Si tratta dell'ideologia assolutista cristiana; quell'assolutismo religioso che Ratzinger oppone al relativismo della ricerca soggettiva con cui gli uomini modificano continuamente la realtà in cui vivono aggiungendo scoperta a scoperta e modificando le loro relazioni con il mondo.

Per riuscire a capire il credo, il "grande credo" della chiesa cattolica, è necessario comprenderne l'uso che la chiesa cattolica ne ha fatto.

Il "credo" cattolico è un atto di sottomissione assoluta. Recitando il credo l'individuo rinuncia a sé stesso, al suo pensiero, alla sua capacità di analisi, alla sua volontà e alle sue determinazioni per assoggettarsi all'assurdo. L'assurdo è privo di significato, logico-razionale, e quindi intrasmettibile, ma non è privo di senso, di finalità, e quindi si può imporre mediante violenza.

Dice il dizionario di psicologia di Galimberti alla parola "assurdo":

"esito contraddittorio di tutte quelle procedure di pensiero che non seguono i principi che regolano i percorsi del pensiero logico. In quanto contraddittorio, l'assurdo è privo di significato, ma non di senso, che è possibile utilizzando procedure di pensiero non contemplate dal pensiero logico."

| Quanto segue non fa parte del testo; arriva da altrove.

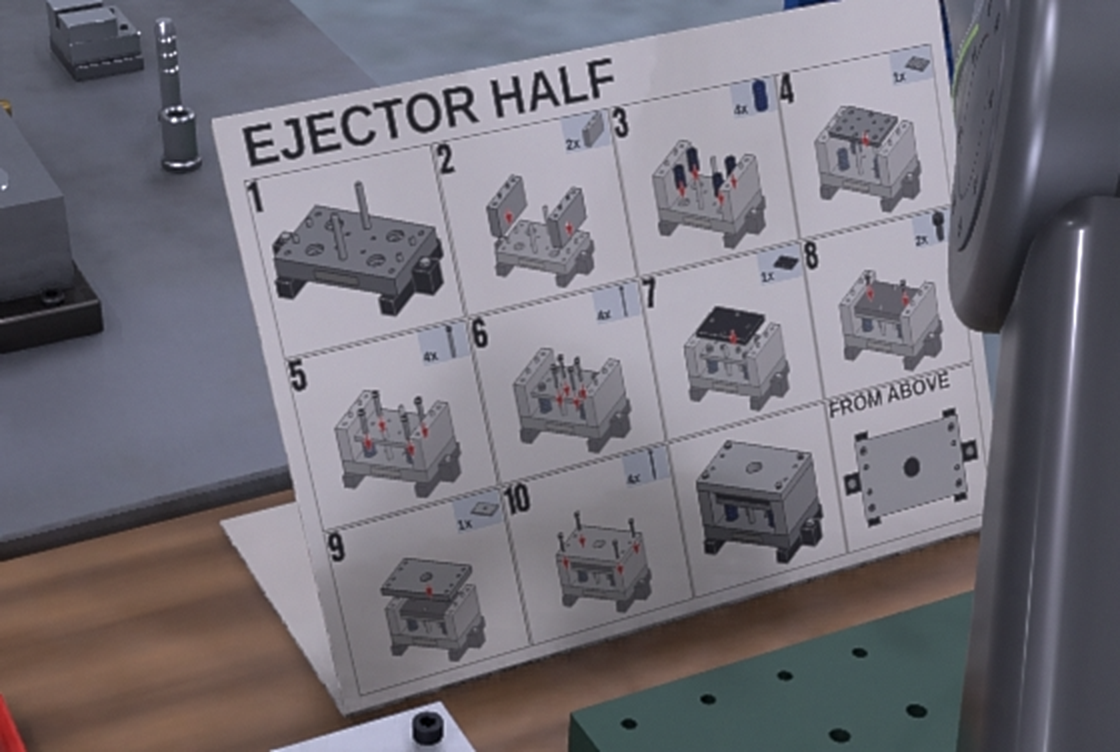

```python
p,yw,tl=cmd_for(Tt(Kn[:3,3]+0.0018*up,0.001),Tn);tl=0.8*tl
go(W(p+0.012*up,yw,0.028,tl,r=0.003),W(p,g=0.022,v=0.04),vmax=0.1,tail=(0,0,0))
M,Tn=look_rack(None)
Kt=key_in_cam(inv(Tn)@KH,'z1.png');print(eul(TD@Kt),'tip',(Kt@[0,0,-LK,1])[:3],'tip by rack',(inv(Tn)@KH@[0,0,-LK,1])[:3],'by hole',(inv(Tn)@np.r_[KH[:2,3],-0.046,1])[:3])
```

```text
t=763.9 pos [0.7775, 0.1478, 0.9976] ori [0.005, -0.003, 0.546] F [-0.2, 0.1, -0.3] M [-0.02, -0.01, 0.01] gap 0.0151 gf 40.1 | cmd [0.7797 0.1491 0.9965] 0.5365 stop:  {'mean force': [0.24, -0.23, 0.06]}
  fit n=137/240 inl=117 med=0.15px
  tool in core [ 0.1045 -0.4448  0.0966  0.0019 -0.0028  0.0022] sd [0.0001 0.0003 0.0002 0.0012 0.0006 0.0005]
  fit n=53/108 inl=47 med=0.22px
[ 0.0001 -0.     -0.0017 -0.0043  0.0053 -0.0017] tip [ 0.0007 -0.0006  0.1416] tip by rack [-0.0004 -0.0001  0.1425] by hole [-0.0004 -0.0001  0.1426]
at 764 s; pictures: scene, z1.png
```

Ed è nella riaffermazione dell'assurdo, dell'illogico, dell'irrazionale e dell'inumano, che Ratzinger afferma:

"Nel grande Credo della Chiesa la parte centrale, che tratta del mistero di Cristo a partire dalla nascita eterna dal Padre e dalla nascita temporale dalla Vergine Maria per giungere attraverso la croce e la risurrezione fino al suo ritorno, si conclude con le parole: "...di nuovo verrà nella gloria per giudicare i vivi e i morti"."

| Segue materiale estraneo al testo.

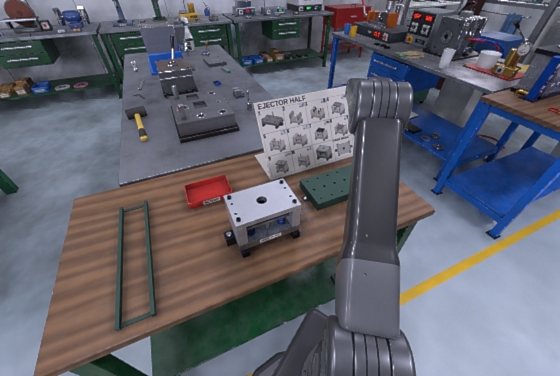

L'illogico, l'irrazionale, il patologico, diventa "mistero" entro il quale circoscrivere ed impedire l'analisi e la comprensione logico-razionale dell'individuo. Una comprensione logico-razionale che può avvenire soltanto se l'individuo esce dalla gabbia in cui Ratzinger, mediante l'imposizione militare di affermazioni assolutiste e folli, vuole chiudere la comprensione umana.

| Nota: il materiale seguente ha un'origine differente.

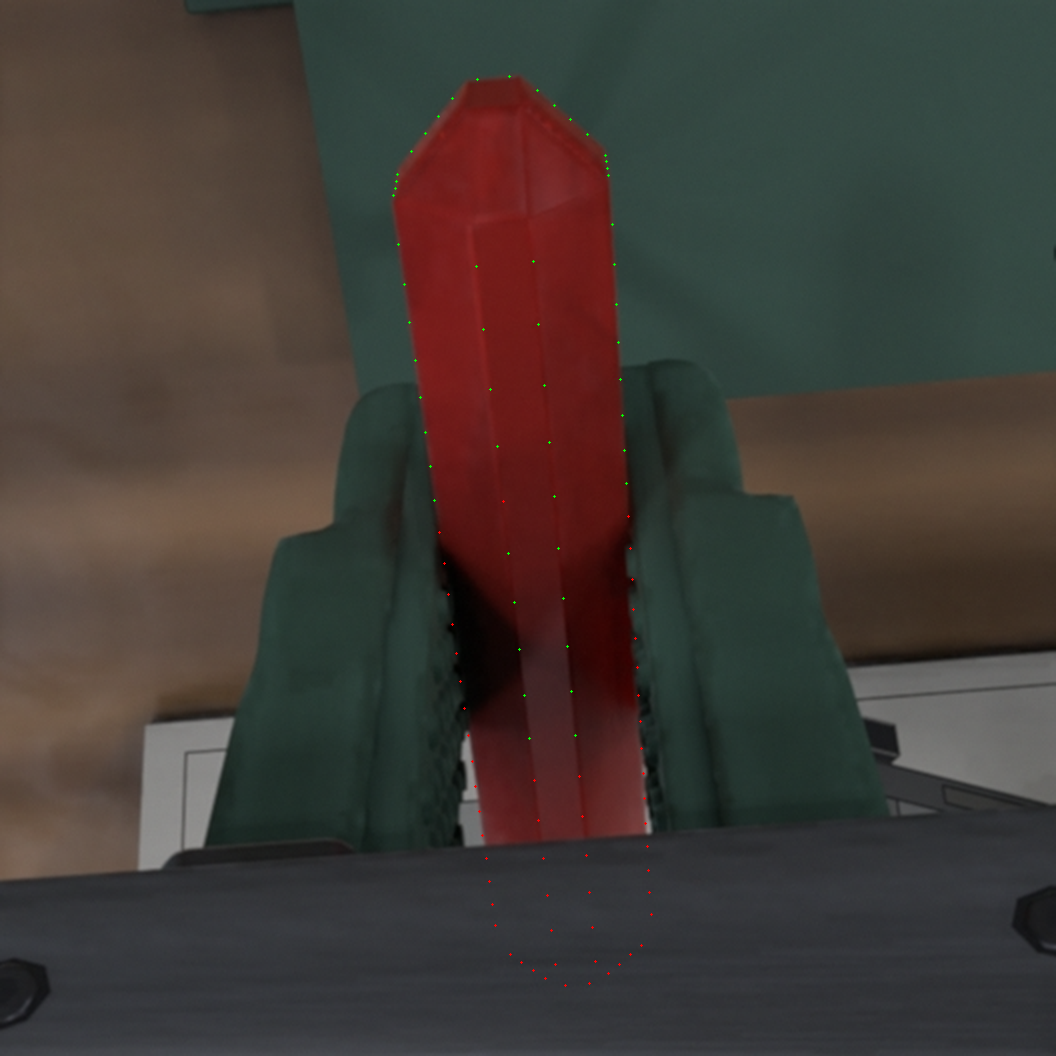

Finché le persone sono state costrette a "credere" recitando in maniera folle ed ossessiva il "grande Credo" svilupparono, in maniera logico-ossessiva, giustificandole aprioristicamente le affermazioni del credo. Quando le persone escono dalla gabbia ossessiva in cui Ratzinger le rinchiude, dispiegheranno la oro capacità di analisi in spazi psicologici-emotivi maggiori e discuteranno del significato delle affermazioni del "grande Credo" che prima davano per scontate.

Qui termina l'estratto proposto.